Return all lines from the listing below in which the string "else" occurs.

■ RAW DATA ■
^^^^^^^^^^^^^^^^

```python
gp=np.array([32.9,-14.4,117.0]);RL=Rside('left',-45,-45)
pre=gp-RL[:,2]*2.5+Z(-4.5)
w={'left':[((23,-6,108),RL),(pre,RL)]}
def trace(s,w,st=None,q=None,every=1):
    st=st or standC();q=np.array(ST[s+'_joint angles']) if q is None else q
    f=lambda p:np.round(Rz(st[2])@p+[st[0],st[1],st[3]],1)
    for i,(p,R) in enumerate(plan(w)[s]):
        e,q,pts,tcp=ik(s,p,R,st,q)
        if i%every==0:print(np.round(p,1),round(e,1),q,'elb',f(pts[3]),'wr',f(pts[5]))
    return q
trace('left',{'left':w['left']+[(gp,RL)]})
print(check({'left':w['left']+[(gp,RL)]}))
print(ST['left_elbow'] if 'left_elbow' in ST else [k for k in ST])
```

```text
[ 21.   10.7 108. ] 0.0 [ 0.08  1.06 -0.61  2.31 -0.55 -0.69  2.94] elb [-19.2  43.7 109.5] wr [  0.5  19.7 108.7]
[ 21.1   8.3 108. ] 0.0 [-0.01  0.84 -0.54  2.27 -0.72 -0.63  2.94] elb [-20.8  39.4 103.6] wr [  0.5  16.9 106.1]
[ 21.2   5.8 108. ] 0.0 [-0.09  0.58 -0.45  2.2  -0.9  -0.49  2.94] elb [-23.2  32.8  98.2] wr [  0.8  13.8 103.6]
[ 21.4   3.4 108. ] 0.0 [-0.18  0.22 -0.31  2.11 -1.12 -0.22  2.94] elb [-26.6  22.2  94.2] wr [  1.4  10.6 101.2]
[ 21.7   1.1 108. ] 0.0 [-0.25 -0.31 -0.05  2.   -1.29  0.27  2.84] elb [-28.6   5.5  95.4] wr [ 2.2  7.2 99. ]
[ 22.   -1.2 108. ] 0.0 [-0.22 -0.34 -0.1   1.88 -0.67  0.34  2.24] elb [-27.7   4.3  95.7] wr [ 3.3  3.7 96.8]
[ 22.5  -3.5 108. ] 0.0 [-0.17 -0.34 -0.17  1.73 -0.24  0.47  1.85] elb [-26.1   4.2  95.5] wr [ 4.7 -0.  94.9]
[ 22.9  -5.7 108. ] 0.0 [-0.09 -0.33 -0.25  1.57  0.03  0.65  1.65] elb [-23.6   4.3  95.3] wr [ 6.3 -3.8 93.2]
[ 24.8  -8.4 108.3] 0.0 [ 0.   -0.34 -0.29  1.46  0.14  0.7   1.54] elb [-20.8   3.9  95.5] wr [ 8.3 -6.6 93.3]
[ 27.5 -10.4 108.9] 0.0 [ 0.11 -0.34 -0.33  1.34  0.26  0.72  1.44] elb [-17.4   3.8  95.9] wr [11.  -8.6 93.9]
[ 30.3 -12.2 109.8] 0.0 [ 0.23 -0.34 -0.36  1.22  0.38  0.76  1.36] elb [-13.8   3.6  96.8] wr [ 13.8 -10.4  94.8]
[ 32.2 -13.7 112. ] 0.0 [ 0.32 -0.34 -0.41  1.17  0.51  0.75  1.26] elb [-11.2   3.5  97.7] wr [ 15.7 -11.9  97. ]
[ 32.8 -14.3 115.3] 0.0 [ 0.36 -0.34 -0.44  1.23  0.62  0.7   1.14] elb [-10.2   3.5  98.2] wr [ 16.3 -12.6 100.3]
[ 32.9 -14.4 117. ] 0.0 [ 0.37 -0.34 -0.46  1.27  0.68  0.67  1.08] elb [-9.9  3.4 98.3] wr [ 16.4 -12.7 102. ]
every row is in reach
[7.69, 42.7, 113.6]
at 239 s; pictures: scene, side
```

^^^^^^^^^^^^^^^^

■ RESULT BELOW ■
    st=st or standC();q=np.array(ST[s+'_joint angles']) if q is None else q
print(ST['left_elbow'] if 'left_elbow' in ST else [k for k in ST])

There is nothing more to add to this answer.